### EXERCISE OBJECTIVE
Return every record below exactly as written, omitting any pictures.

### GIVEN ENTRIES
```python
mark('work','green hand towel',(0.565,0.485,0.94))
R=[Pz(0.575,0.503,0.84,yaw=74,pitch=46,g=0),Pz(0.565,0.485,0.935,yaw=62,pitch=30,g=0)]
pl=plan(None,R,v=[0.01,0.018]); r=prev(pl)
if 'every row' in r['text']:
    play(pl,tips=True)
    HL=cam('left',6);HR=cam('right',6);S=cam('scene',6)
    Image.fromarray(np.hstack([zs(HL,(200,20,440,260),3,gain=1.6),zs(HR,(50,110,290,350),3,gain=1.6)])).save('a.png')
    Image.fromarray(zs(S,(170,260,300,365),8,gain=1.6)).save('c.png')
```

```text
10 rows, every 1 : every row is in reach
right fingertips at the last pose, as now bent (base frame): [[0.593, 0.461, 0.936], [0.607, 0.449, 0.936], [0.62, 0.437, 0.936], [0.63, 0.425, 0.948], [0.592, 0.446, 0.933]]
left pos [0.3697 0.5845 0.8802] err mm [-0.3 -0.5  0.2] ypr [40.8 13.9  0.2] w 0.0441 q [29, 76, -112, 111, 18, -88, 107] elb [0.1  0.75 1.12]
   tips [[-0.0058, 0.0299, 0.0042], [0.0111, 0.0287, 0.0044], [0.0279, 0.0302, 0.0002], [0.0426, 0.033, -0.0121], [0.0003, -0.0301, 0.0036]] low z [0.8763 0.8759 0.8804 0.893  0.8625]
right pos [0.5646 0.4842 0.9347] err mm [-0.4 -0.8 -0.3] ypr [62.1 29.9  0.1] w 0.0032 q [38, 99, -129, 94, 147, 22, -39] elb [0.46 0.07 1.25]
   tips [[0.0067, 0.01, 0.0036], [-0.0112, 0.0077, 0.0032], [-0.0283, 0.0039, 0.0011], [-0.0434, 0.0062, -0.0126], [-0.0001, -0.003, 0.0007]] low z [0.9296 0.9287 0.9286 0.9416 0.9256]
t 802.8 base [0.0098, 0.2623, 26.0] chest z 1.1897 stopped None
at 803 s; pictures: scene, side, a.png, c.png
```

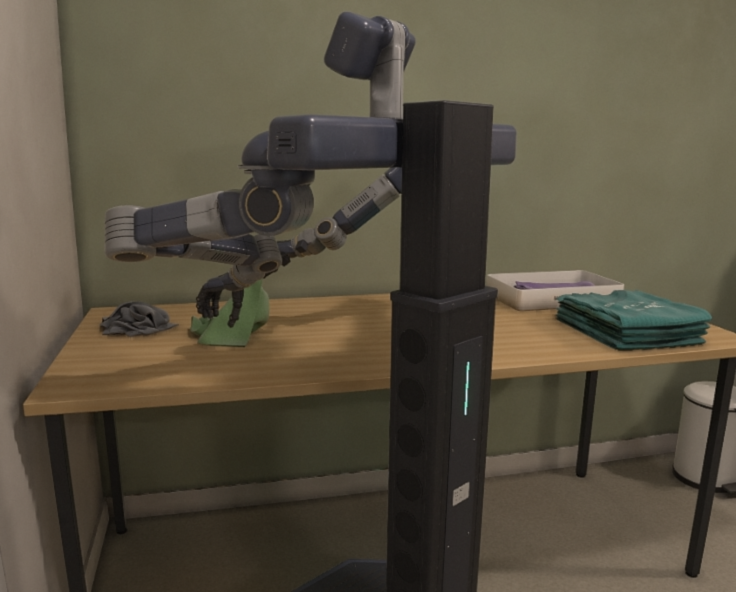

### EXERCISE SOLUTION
```python
mark('work','green hand towel',(0.565,0.485,0.94))
R=[Pz(0.575,0.503,0.84,yaw=74,pitch=46,g=0),Pz(0.565,0.485,0.935,yaw=62,pitch=30,g=0)]
pl=plan(None,R,v=[0.01,0.018]); r=prev(pl)
if 'every row' in r['text']:
    play(pl,tips=True)
    HL=cam('left',6);HR=cam('right',6);S=cam('scene',6)
    Image.fromarray(np.hstack([zs(HL,(200,20,440,260),3,gain=1.6),zs(HR,(50,110,290,350),3,gain=1.6)])).save('a.png')
    Image.fromarray(zs(S,(170,260,300,365),8,gain=1.6)).save('c.png')
```

```text
10 rows, every 1 : every row is in reach
right fingertips at the last pose, as now bent (base frame): [[0.593, 0.461, 0.936], [0.607, 0.449, 0.936], [0.62, 0.437, 0.936], [0.63, 0.425, 0.948], [0.592, 0.446, 0.933]]
left pos [0.3697 0.5845 0.8802] err mm [-0.3 -0.5  0.2] ypr [40.8 13.9  0.2] w 0.0441 q [29, 76, -112, 111, 18, -88, 107] elb [0.1  0.75 1.12]
   tips [[-0.0058, 0.0299, 0.0042], [0.0111, 0.0287, 0.0044], [0.0279, 0.0302, 0.0002], [0.0426, 0.033, -0.0121], [0.0003, -0.0301, 0.0036]] low z [0.8763 0.8759 0.8804 0.893  0.8625]
right pos [0.5646 0.4842 0.9347] err mm [-0.4 -0.8 -0.3] ypr [62.1 29.9  0.1] w 0.0032 q [38, 99, -129, 94, 147, 22, -39] elb [0.46 0.07 1.25]
   tips [[0.0067, 0.01, 0.0036], [-0.0112, 0.0077, 0.0032], [-0.0283, 0.0039, 0.0011], [-0.0434, 0.0062, -0.0126], [-0.0001, -0.003, 0.0007]] low z [0.9296 0.9287 0.9286 0.9416 0.9256]
t 802.8 base [0.0098, 0.2623, 26.0] chest z 1.1897 stopped None
at 803 s; pictures: scene, side, a.png, c.png
```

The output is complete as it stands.